Из-за приоткрытой двери соседней комнаты доносились приглушенные голоса новичков или послушников, повторявших затверженные ими куски Меморабилии, но тишина от этого не нарушалась.
«… И завихрения магнитного поля, оцениваемые в ходе времени, интенсифицируют вектор плотности потока электричества в сочетании с уже существующим вектором плотности. Но третий закон утверждает, что отклонение вектора плотности потока электричества приводит…» – голос был тихим, мягким, почти женским и тараторил с такой скоростью, словно монах перебирал четки, размышляя над одним из Таинств. Голос был знакомым, но Чернозуб не мог определить его владельца.
Наконец преосвященный Джарад вздохнул и заговорил:
– Нет, брат Чернозуб, ты не можешь снять с себя обеты. Тебе тридцать лет, но что ты представляешь из себя за стенами обители? Четырнадцатилетнего беглеца, не знающего, куда направить стопы. Фу! Да любой простак скрутит тебе шею, как цыпленку. Твои родители скончались, не так ли? И земля, которую они возделывали, им не принадлежала. Так?

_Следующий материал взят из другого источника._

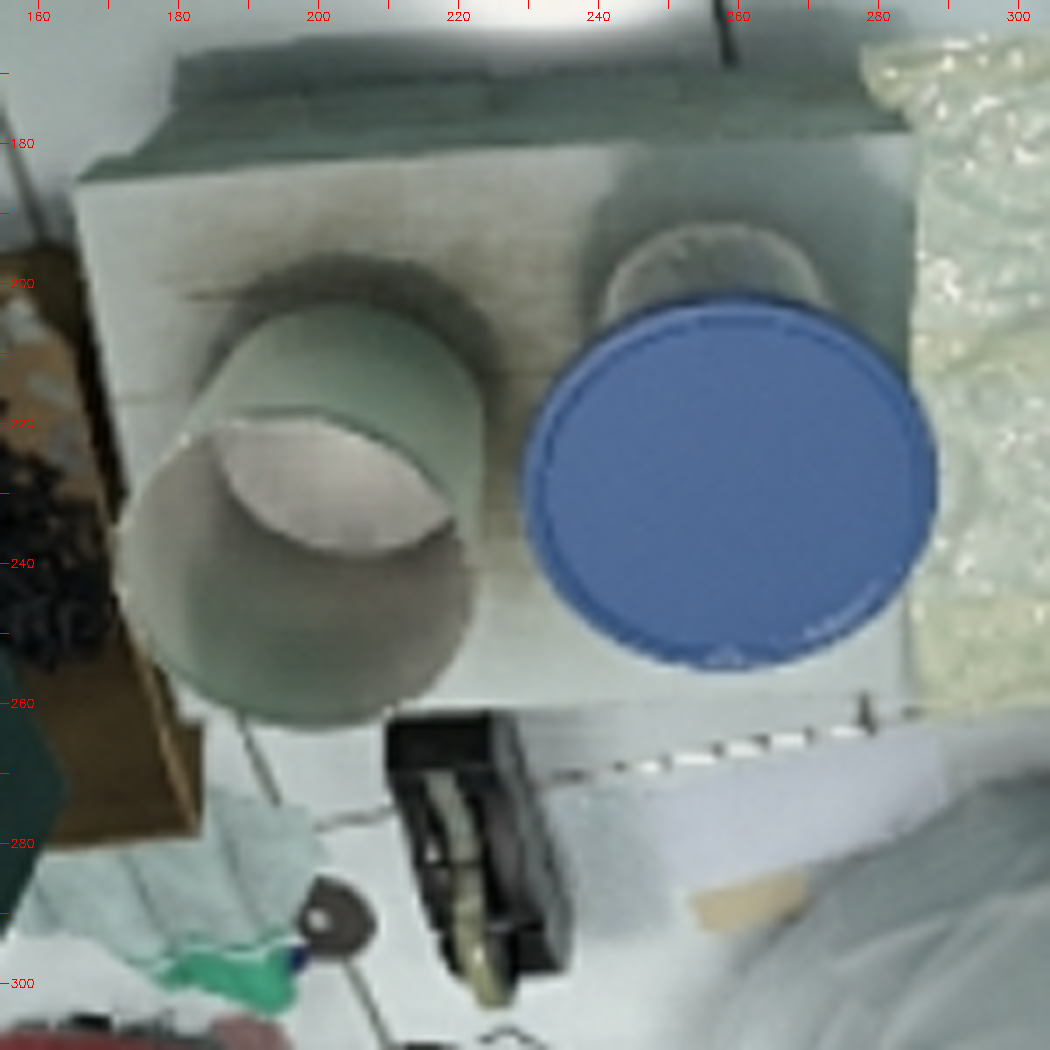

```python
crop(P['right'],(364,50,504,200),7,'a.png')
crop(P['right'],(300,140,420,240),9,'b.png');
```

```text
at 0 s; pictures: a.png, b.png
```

– Как я могу получить свободу, отче аббат?
– Упрямец, какой упрямец. Что ты имеешь против Боэдуллуса?
– Ну, с одной стороны, он презрительно относится ко всем Кочевникам…
Чернозуб остановился; ему угрожала опасность попасть в другую ловушку. Ничего он не имел против Боэдуллуса. Ему нравился Боэдуллус. Для святого темных веков Боэдуллус был рассудителен, любознателен, находчив – и нетерпим. Это была нетерпимость цивилизованного человека по отношению к варварам, или владельца плантаций к бродячим погонщикам скота, или же, скажем, Каина к Авелю. Та же самая нетерпимость была и в Джараде. Но дело было не в мягком презрении Боэдуллуса к Кочевникам. Чернозуб ненавидел весь замысел в целом, но по другую сторону стола сидит его учитель, который смотрит на него с болезненной скорбью. В монастыре преосвященный Джарад всегда был для Чернозуба учителем, но сейчас он представлял нечто большее. Кроме кольца аббата он носил красную ермолку. Как его преосвященство кардинал Кендемин, возлюбленный принц Церкви, Джарад мог с тем же правом носить и титул «Победителя во всех спорах».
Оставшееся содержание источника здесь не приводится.